Despite the fact that Apple has yet to formally acknowledge whether its Apple Car will make its way to market or not, antitrust concerns have already been mounting. These concerns stem from Ford’s recent announcement stating it will partner with Google.
In a recent report from Politico, it’s said that antitrust concerns were first raised when Ford announced its partnership with Google, and stated that starting in 2023, all of the company’s cars and trucks would have Google Maps, Assistant and Play Store preinstalled. CEO Jim Farley stated that this was an opportunity to “reinvent” the automobile, enabling further connectivity.
From there, concerns began to be raised as some worried that Apple and Google would be able to start creating a duopoly of in-car operating systems once Apple entered the fray. Commentors and those within the automotive industry have already begun vocalizing their concerns.
“The ride is no longer the point,” said Jim Heffner, a vice president at Cox Automotive Mobility who specializes in autonomous and connected vehicles. “Data is the cornerstone. … Apple and Google and others want to be at the epicenter of that.”
Most of the attention is currently on Google, which is actively piercing into the automotive industry. Apple, on the other hand, has not officially announced its own Apple Car. However, multiple reports have indicated that the company is developing an electric vehicle with a focus on self-driving.

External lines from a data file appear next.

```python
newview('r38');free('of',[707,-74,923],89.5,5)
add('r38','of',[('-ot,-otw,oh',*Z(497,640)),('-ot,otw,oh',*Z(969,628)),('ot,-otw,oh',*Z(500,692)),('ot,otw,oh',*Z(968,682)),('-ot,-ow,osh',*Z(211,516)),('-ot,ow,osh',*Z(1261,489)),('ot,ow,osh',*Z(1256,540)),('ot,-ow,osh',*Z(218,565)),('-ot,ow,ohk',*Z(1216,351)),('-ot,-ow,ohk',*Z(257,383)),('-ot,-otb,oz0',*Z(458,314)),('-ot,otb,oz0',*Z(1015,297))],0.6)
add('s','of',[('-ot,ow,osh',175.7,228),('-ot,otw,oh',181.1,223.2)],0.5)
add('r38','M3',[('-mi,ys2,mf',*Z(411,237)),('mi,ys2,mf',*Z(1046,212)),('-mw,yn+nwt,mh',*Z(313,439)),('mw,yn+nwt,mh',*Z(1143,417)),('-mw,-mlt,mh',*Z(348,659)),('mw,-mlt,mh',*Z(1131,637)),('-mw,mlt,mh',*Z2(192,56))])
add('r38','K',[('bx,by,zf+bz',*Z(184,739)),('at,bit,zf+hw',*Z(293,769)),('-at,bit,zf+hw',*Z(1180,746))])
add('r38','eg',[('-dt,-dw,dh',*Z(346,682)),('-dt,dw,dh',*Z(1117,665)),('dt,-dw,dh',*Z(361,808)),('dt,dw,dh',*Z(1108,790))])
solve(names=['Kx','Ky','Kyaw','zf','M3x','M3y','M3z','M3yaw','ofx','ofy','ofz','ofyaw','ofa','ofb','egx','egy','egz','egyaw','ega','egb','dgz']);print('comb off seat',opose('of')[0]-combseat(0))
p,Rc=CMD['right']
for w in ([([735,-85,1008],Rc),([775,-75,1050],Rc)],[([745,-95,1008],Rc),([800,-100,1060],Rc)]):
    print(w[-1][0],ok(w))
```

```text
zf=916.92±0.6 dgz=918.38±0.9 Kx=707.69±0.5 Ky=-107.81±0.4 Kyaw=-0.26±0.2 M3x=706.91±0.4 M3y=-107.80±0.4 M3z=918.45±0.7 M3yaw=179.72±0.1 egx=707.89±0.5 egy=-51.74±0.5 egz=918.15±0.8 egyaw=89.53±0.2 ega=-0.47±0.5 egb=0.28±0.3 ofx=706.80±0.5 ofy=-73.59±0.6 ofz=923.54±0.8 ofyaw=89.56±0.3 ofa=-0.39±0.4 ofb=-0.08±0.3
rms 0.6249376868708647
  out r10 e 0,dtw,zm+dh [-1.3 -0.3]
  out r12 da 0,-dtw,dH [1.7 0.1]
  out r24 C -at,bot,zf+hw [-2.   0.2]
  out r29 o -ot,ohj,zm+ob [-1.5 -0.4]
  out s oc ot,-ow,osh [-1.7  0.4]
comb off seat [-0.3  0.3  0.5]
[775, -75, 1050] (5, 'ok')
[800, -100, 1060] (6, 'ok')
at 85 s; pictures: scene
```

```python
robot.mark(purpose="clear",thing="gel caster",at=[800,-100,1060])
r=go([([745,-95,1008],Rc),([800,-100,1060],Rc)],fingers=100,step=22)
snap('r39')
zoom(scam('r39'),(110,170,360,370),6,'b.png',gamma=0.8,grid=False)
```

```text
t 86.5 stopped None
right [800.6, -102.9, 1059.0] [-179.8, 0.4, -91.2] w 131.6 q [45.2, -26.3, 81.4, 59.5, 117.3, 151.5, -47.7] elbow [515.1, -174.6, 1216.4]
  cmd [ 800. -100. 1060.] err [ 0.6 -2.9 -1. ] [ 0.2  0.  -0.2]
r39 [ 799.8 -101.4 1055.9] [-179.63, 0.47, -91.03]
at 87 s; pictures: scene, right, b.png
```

While the Apple Car looks like an exciting new technology, a less charitable view of Apple’s strategy is the company wants to further enmesh consumers into their profitable ecosystem, where the company gets a 30 percent cut of all digital sales, said Trendacosta, associate director of policy and activism at EFF, which counts Google search rival DuckDuckGo among its donors.
For decades, Apple has espoused some of the most restrictive repair policies for its computers, phones and tablets. Only in November after a push by the White House and federal regulators did the iPhone maker announce that it would begin allowing consumers to repair their own devices.
“Apple’s whole goal is to lock you into their ecosystem,” she said. “I don’t love the idea of them doing that in car form as well.”
Though, we’re still years away from it potentially hitting the road as it’s said that Apple won’t be available until 2025. That said, if Apple is indeed making and distributing its own car, the integration of Apple apps and systems would be expected. It’s if similar partnerships like we see from Ford and Google, where Apple Maps and Music apps are preinstalled on other systems, that antitrust concerns could become more serious.